First some back story. We have some neighbors that I don't like because the guy beats his dog and his girlfriend. Anyway, forget the backstory, my mom is talking to me and making this hard to write.
In my dream I was sitting outside under the carport looking over at the neighbor's house. In real life it is only a one story house but in the dream it had two stories, both were smashed like it had been in a war. The windows and walls were broken and there was lots of rubble. Chunks of walls were missing and it looks like no one was home. It was early in the morning and the sun was just coming up. I wondered if the neighbors were still there. At 6 AM the tv turned on by itself, then the radio in another room. It was the alarm for the kids to wake up and start getting ready for school. It made me wonder if anyone was there, but instead of someone coming out, 7 or 8 guys came walking up to the house and went in. Then back out and to the neighbor's house across the street, then across the street to our house and they came in the front gate and into our backyard. They were followed by another group of people, then another, and another. It was small groups of people who volunteer to do nice things in the community. More and more people came in. The Girl Scouts came in, and a group against breast cancer, and lots of other groups. It was like all the nice groups of people in the entire city had shown up. Did someone post an invite on Facebook or something? I thought.

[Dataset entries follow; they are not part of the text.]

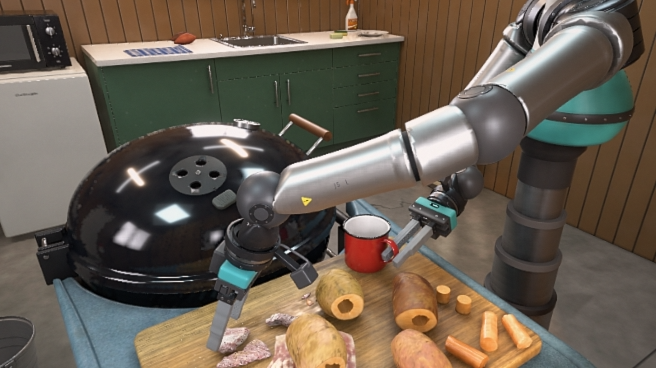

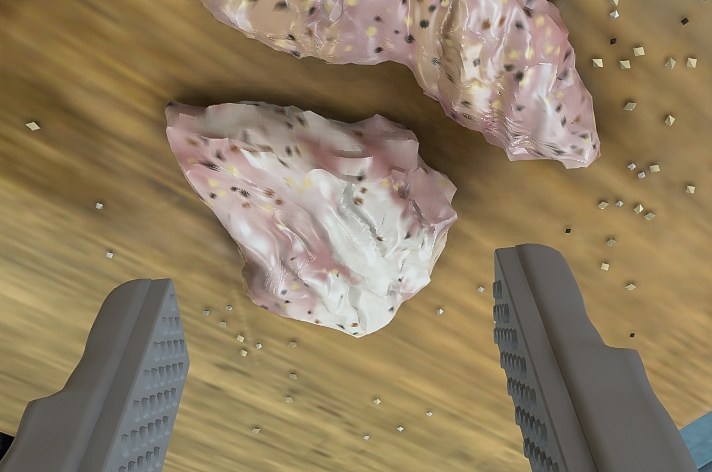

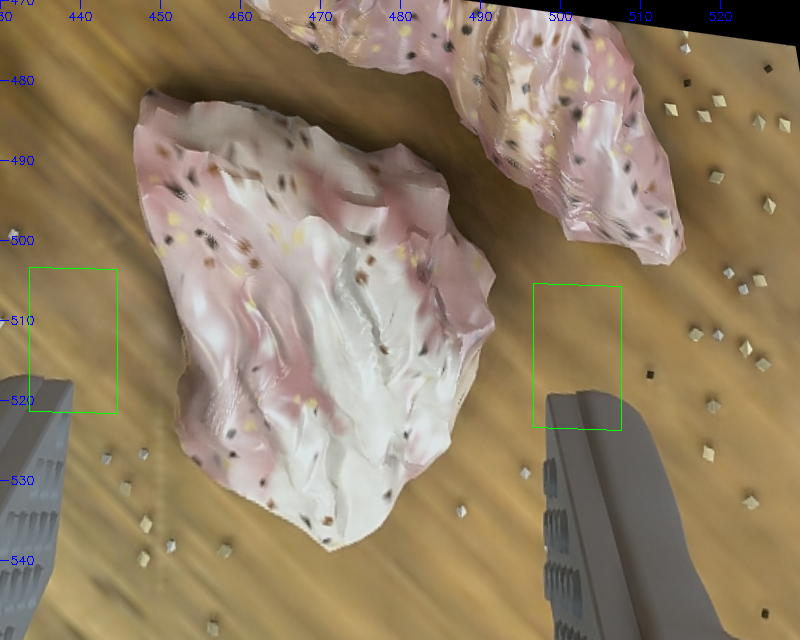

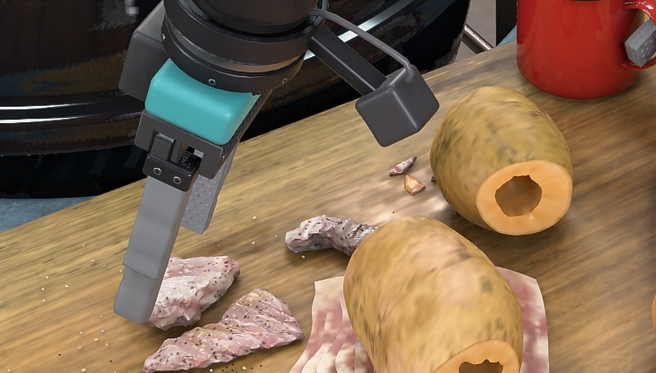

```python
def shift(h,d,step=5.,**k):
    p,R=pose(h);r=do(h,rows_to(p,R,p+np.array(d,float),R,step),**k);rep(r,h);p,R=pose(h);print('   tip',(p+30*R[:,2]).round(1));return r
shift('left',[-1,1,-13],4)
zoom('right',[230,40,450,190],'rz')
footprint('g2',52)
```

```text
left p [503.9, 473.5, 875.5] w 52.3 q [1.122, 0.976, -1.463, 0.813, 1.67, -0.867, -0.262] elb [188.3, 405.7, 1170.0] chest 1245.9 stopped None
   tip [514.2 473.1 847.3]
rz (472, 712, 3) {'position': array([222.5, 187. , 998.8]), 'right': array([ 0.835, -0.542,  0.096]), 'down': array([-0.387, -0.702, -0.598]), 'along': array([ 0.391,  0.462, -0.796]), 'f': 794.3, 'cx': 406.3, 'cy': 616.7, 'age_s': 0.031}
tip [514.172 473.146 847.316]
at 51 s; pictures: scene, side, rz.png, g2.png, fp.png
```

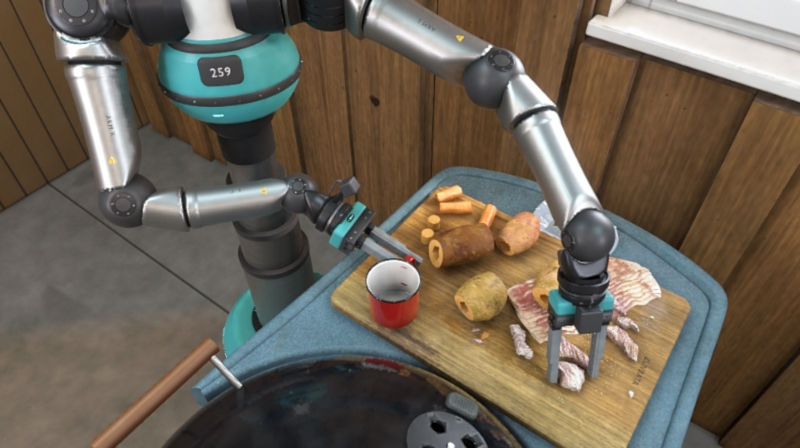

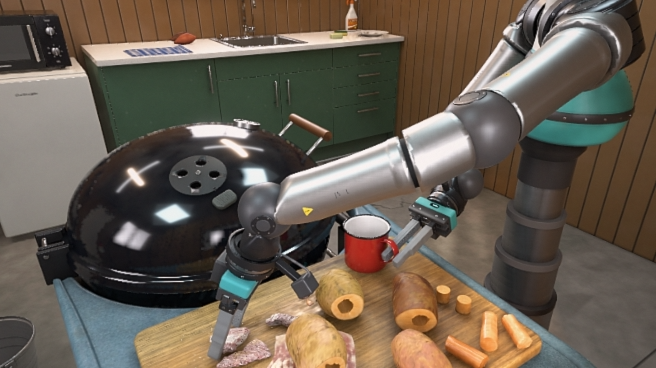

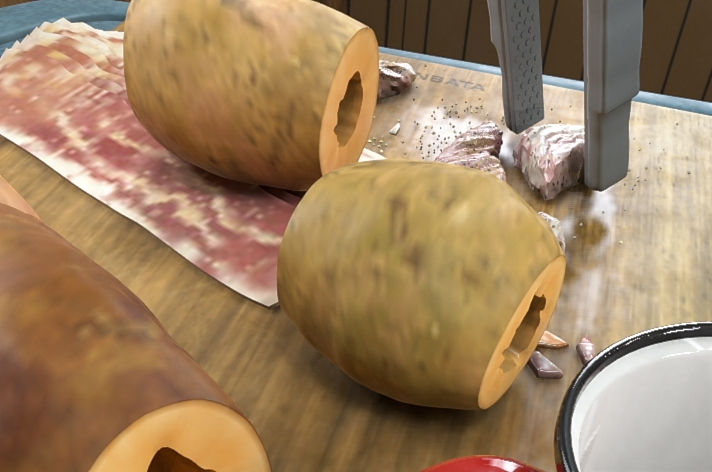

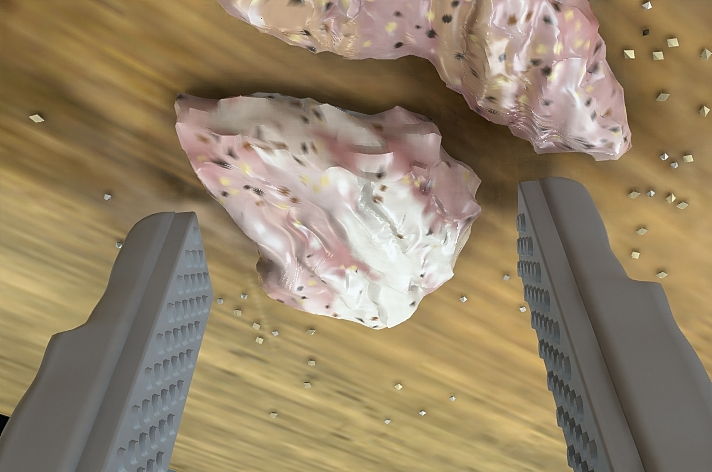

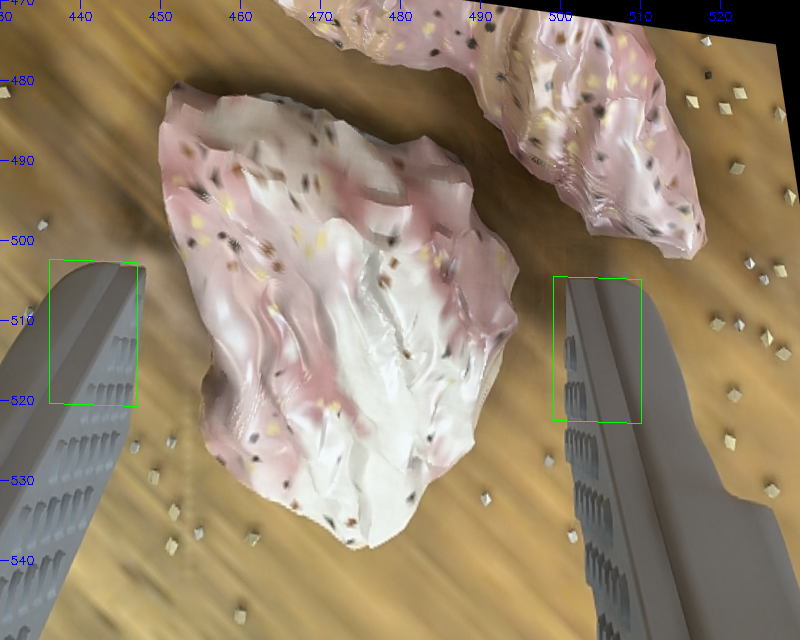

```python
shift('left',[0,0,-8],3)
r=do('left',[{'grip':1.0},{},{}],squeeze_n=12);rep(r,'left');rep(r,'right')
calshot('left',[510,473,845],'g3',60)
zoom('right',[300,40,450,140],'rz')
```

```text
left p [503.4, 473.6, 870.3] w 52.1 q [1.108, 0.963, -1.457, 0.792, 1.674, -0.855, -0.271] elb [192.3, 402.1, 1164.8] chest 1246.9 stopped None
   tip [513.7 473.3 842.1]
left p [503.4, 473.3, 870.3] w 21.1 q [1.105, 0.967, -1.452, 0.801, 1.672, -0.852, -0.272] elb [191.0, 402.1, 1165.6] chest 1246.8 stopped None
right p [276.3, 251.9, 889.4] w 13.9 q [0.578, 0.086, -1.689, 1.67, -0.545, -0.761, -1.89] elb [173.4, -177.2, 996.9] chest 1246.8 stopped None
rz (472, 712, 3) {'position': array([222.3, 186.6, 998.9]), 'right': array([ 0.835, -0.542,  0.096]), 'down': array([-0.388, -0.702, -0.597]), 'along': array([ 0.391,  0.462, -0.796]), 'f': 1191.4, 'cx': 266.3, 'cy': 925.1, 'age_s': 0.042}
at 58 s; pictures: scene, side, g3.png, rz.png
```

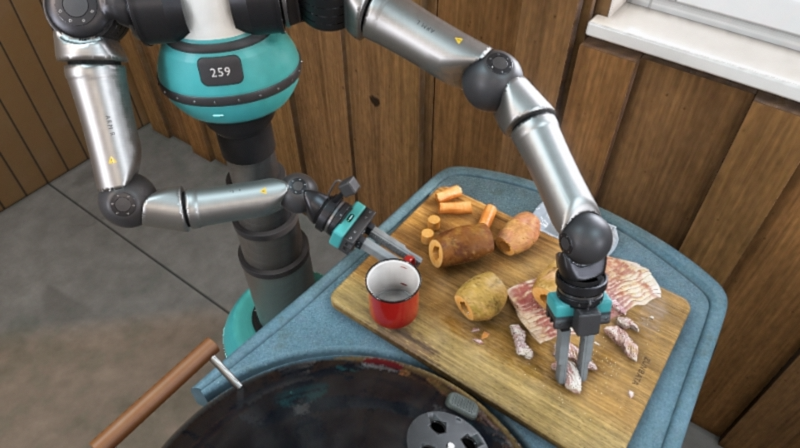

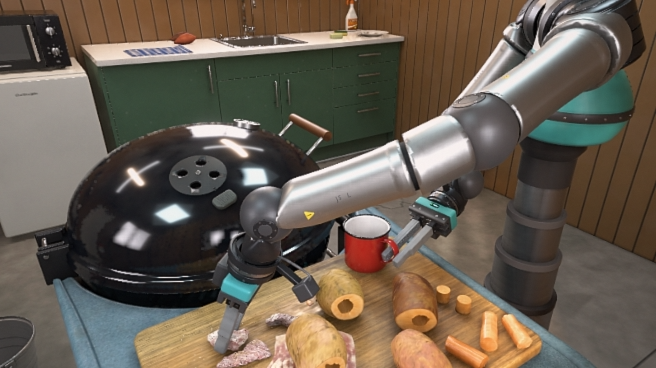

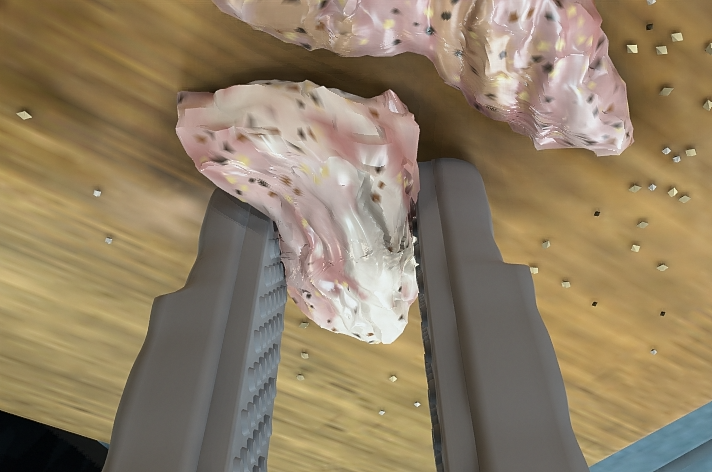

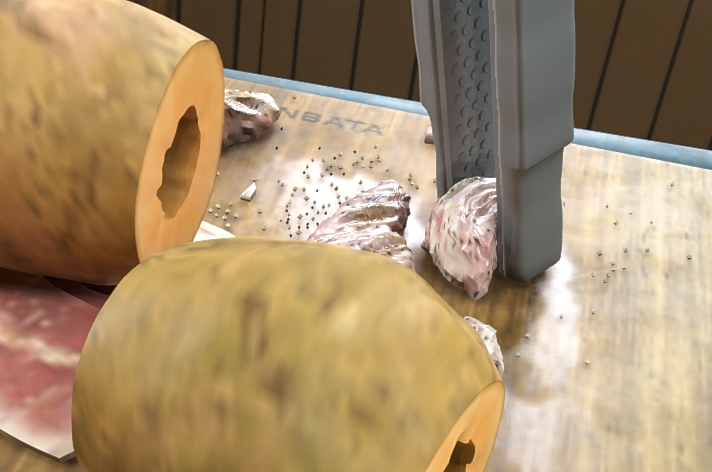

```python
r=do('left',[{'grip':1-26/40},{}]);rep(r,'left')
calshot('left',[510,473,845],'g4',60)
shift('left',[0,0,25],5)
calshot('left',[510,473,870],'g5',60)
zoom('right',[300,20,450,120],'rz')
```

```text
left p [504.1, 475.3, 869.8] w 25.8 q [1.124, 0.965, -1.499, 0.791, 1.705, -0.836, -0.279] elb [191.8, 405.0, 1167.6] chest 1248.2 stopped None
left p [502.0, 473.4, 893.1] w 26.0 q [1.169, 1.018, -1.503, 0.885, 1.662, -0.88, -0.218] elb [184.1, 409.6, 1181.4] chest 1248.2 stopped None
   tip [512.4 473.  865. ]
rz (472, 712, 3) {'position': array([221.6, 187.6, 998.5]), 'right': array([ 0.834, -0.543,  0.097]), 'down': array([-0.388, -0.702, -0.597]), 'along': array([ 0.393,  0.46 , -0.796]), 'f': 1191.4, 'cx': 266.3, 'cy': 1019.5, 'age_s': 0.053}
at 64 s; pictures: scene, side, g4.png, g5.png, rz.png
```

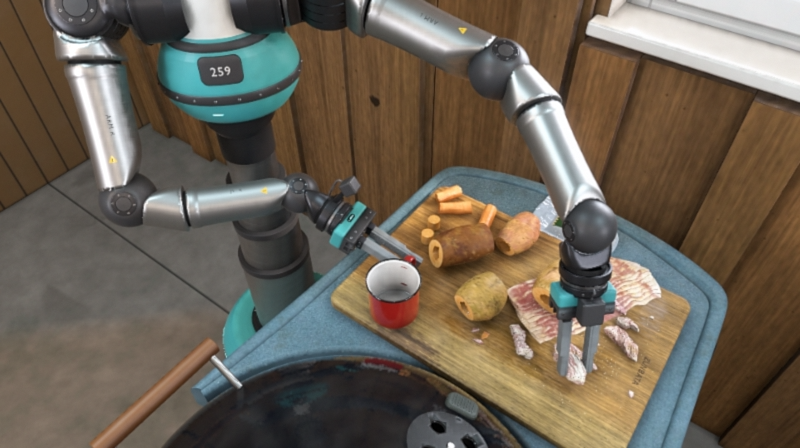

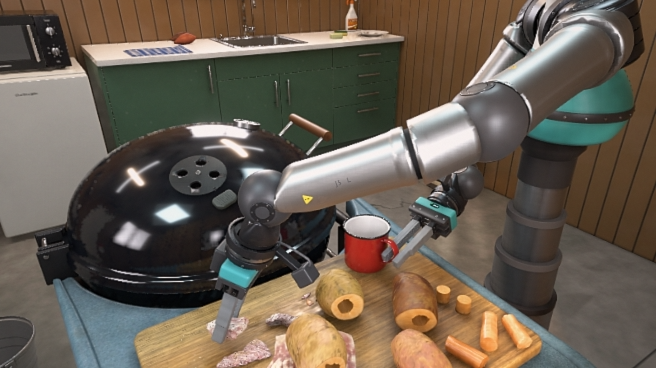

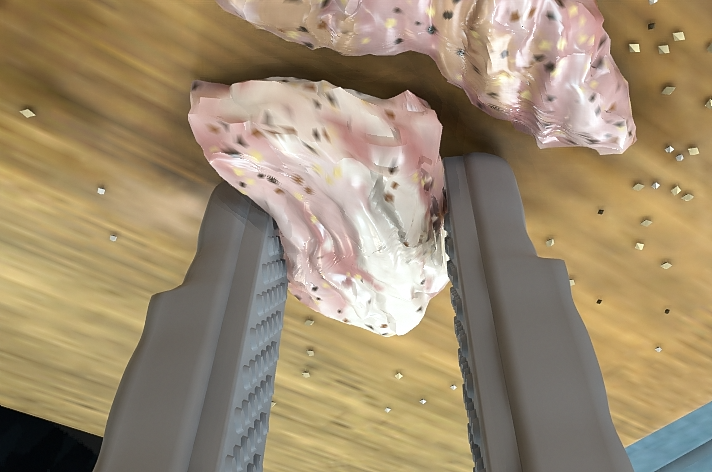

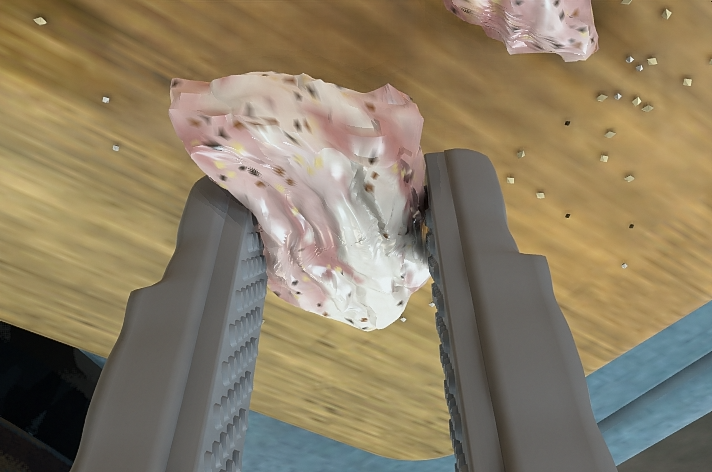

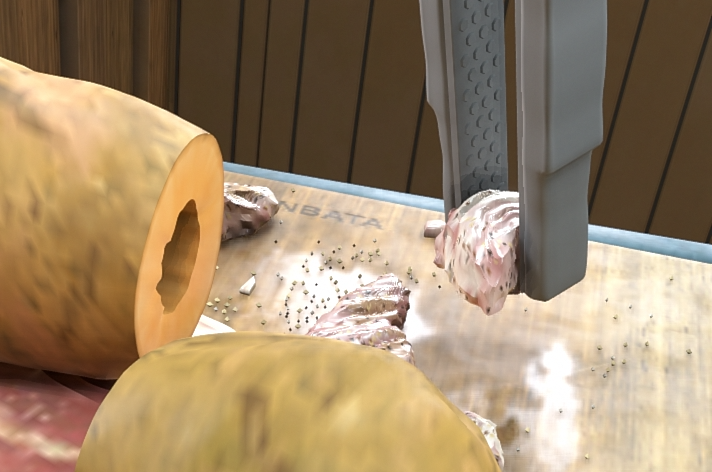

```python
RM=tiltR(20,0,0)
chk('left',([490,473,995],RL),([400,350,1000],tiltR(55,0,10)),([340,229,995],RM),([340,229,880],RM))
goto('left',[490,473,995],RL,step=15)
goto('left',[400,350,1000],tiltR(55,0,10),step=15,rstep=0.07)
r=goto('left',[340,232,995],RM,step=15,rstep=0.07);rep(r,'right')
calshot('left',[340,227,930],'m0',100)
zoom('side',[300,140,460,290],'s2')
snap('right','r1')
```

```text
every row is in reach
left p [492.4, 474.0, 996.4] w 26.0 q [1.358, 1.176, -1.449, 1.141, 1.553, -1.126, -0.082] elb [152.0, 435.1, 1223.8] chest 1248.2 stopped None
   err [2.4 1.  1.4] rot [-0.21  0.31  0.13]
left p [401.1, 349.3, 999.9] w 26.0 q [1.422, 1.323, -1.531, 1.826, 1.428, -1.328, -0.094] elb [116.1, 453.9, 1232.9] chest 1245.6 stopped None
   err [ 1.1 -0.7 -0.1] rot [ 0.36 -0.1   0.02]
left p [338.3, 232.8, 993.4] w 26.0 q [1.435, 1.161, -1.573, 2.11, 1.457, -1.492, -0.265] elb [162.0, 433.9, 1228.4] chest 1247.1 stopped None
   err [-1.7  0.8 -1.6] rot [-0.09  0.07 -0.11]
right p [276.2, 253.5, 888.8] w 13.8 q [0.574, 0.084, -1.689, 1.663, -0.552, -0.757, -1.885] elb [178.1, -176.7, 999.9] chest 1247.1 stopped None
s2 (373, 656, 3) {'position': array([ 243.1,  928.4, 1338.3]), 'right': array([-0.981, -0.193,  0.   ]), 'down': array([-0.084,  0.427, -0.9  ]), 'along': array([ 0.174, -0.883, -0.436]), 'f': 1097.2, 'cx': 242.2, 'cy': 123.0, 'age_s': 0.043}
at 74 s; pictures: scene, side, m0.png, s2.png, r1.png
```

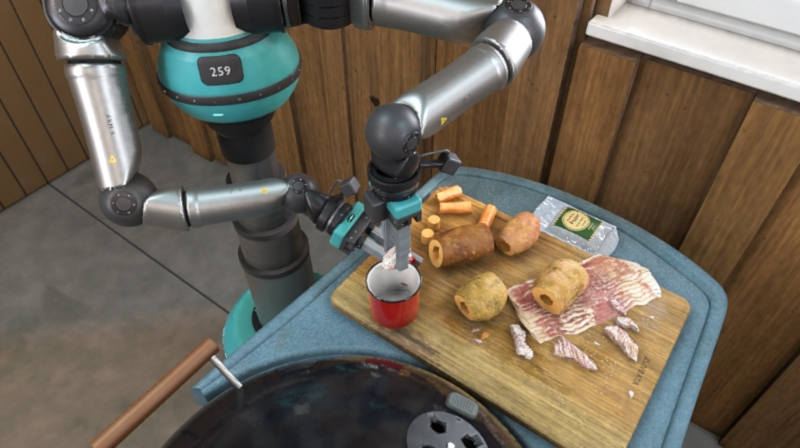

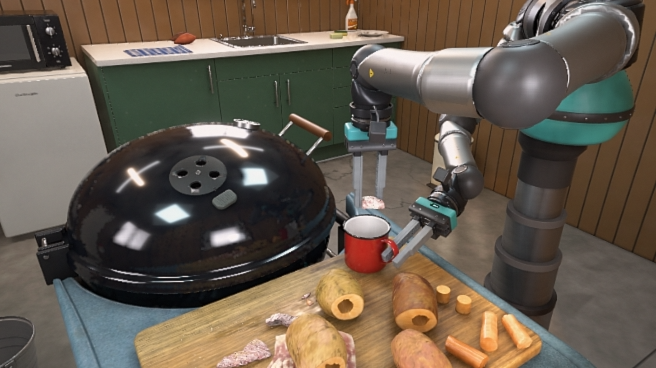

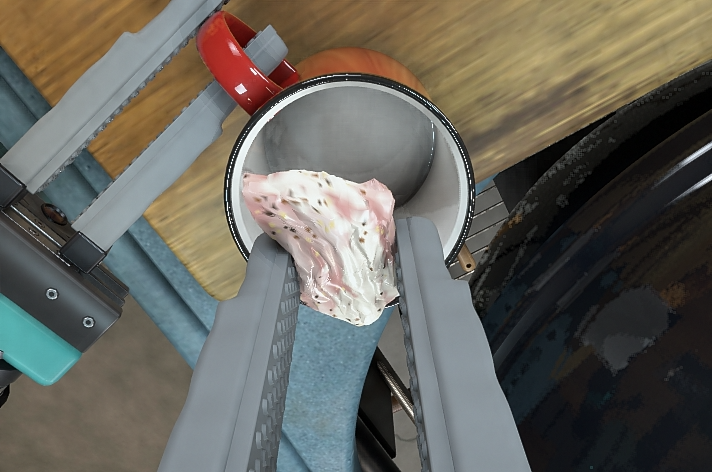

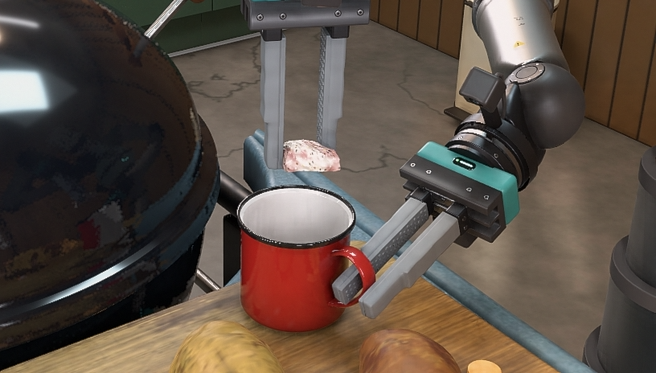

Then the dream changed and I was in bed under the covers but still outside under the carport and there were 4 girls in light pink t-shirts in bed with me. They were part of the same group because of the matching shirts. I pretended to be asleep so no one would bother me but only for a little bit. There must be 1,000 people here I thought. The front yard was full, the backyard was full, the house was full, there were people in the street and alley and more people kept coming in. I tried to sit up and look over the crowd to see how many people there were but the girl next to me pushed me back down by the shoulder and said something. Either, don't look, don't get up, or, you don't want to know. I don't remember. At that moment I thought, there must be 5,000 people here. It was a large crowd. I didn't know if they were here to fix the house or tear it down. "If there's any extra people I could use some help putting up my water cistern." I said. "I just need help picking it up and putting it down." I said. "We're not here for that." Said a guy in the crowd, and then as he was just about to talk and address the crowd I woke up.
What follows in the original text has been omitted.